In Today’s Challenging Market, Preparation Is Everything
While many lenders still claim to be actively lending, the reality tells a more complicated story. Private credit loan volumes may be up, but those dollars are going to fewer companies — mostly top performers.
According to a recent analysis from Hamilton Lane, there’s a $1.4 trillion gap between available private equity capital and credit origination capital. Combine that with over $600 billion in maturing loans through 2028, and businesses are facing a $2 trillion funding shortfall in a challenging market. This means lenders are now far more selective than in past years.
So, what does that mean for companies not on the Fortune 500 list? There’s still a path to debt financing — but only if you’re well-prepared. Here are five key tips for CFOs looking to secure funding in today’s tight credit environment.
1. Start When You Don’t Need the Money
One of the biggest mistakes companies make in a challenging market is waiting too long. The best time to secure debt is when your business is performing well and doesn’t urgently need it. Lenders are more comfortable working with companies that are growing steadily and have financial runway.

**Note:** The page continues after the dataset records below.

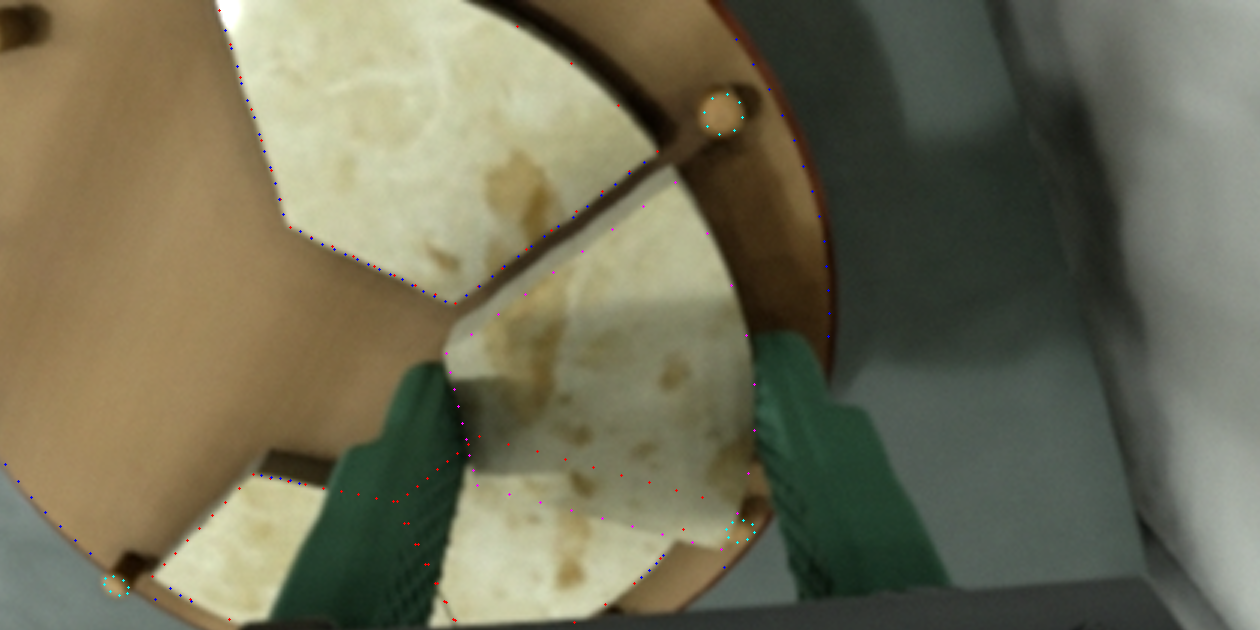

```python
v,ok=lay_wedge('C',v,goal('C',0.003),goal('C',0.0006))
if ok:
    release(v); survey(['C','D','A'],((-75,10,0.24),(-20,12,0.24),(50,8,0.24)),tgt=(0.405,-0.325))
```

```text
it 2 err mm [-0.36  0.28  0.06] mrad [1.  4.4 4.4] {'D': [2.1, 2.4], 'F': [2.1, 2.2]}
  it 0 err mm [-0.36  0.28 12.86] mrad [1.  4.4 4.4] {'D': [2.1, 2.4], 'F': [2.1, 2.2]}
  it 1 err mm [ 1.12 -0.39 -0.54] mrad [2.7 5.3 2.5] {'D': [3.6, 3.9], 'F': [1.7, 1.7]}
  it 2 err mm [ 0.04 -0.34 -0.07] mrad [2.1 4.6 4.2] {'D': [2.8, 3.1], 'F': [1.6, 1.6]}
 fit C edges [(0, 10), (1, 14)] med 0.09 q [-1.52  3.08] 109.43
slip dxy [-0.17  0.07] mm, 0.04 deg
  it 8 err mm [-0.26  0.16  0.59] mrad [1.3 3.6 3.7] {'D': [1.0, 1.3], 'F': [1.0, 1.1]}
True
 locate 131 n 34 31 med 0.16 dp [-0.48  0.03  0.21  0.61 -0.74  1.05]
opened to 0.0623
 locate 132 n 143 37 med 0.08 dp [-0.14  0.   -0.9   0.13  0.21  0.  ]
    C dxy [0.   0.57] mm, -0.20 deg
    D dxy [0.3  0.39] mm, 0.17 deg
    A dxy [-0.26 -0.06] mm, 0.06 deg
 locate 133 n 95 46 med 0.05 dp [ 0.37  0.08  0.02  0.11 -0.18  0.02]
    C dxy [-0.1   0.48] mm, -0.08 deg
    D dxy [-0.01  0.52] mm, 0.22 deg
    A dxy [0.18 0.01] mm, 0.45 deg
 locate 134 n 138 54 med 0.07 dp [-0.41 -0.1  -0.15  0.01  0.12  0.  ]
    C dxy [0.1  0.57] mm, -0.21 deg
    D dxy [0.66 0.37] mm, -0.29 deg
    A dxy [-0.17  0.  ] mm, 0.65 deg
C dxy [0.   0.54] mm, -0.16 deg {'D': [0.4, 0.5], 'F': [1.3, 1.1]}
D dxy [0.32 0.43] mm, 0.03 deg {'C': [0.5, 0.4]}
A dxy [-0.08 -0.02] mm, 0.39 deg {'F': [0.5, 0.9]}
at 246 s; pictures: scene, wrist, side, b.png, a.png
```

If you’ve recently added a strong equity partner, are showing consistent growth, or are planning an acquisition — start the debt process now. Waiting until you’re under pressure limits your options and weakens your negotiating position.
2. Pick the Right Lender
Debt is a long-term relationship. Picking the wrong lender can cost you both time and money. Make sure your lender is a good fit by:
- Checking References: Talk to other companies they’ve financed recently.
- Understanding Their Goals: Can they support your business over the next five years?
- Working with an Adviser: A knowledgeable adviser can help identify lenders aligned with your growth plan — and steer you away from dead ends.
In a challenging market, the right lender relationship can make all the difference.